Kùzu allows zero-copy access to Pandas DataFrames. The variable names and data types of scanned columns within a Pandas DataFrame will be inferred from the schema information of the data frame. Here is an example:

main.py
import kuzu
import pandas as pd
db = kuzu.Database("persons")
conn = kuzu.Connection(db)
df = pd.DataFrame({
"name": ["Adam", "Karissa", "Zhang"],
"age": [30, 40, 50]
})
result = conn.execute("LOAD FROM df RETURN *;")
print(result.get_as_df())
name age
0 Adam 30
1 Karissa 40
2 Zhang 50

Here name and age have string and integer types in the define Pandas Dataframe, and so the output table contains two columns with the same names and data types.

Polars

Kùzu can also scan Polars DataFrames via the underlying PyArrow layer.
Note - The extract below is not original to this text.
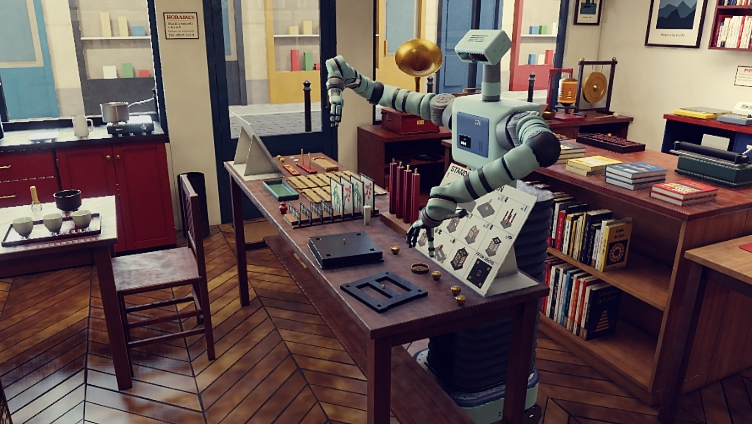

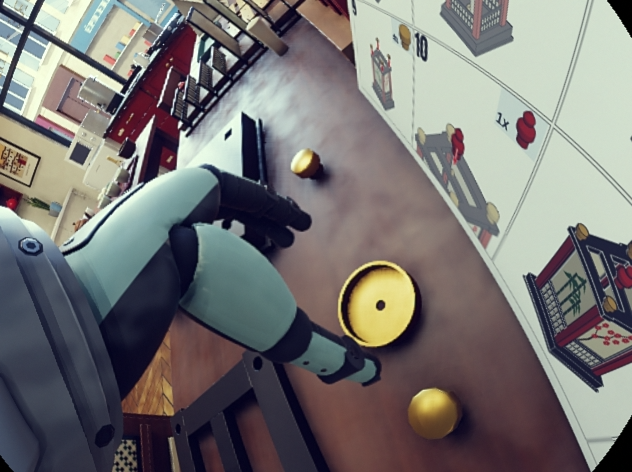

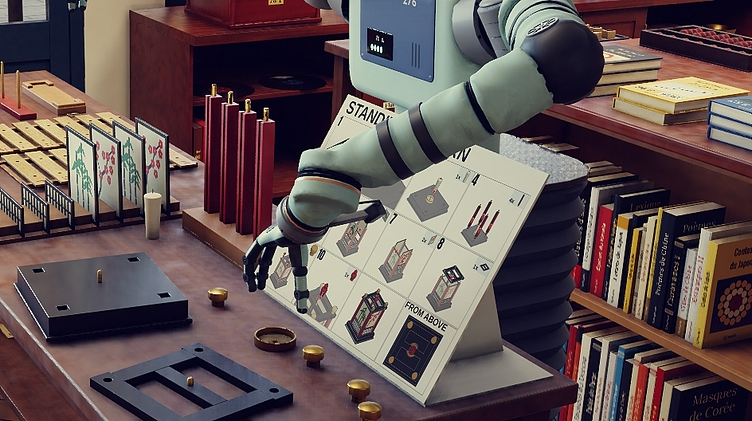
The rules for determining the variable names and data types is identical to scanning Pandas data frames. Here is an example:

import kuzu
import polars as pl
db = kuzu.Database("tmp")
conn = kuzu.Connection(db)
df = pl.DataFrame({
"name": ["Adam", "Karissa", "Zhang"],
"age": [30, 40, 50]
})
res = conn.execute("LOAD FROM df RETURN *")
print(res.get_as_pl())
shape: (3, 2)
┌─────────┬─────┐
│ name ┆ age │
│ --- ┆ --- │
│ str ┆ i64 │
╞═════════╪═════╡
│ Adam ┆ 30 │
│ Karissa ┆ 40 │
│ Zhang ┆ 50 │
└─────────┴─────┘

Arrow tables

You can scan an existing PyArrow table as follows:

import kuzu
import pyarrow as pa
db = kuzu.Database("tmp")
conn = kuzu.Connection(db)
pa_table = pa.table({
"name": ["Adam", "Karissa", "Zhang"],
"age": [30, 40, 50]
})
print(pa_table)
res = conn.execute("LOAD FROM pa_table RETURN *")
print(res.get_as_arrow())
pyarrow.Table
name: string
age: int64
----
name: [["Adam","Karissa","Zhang"]]
age: [[30,40,50]]

JSON

Kùzu can scan JSON files using LOAD FROM, but only upon installation of the JSON extension. See the documentation on the JSON extension for details.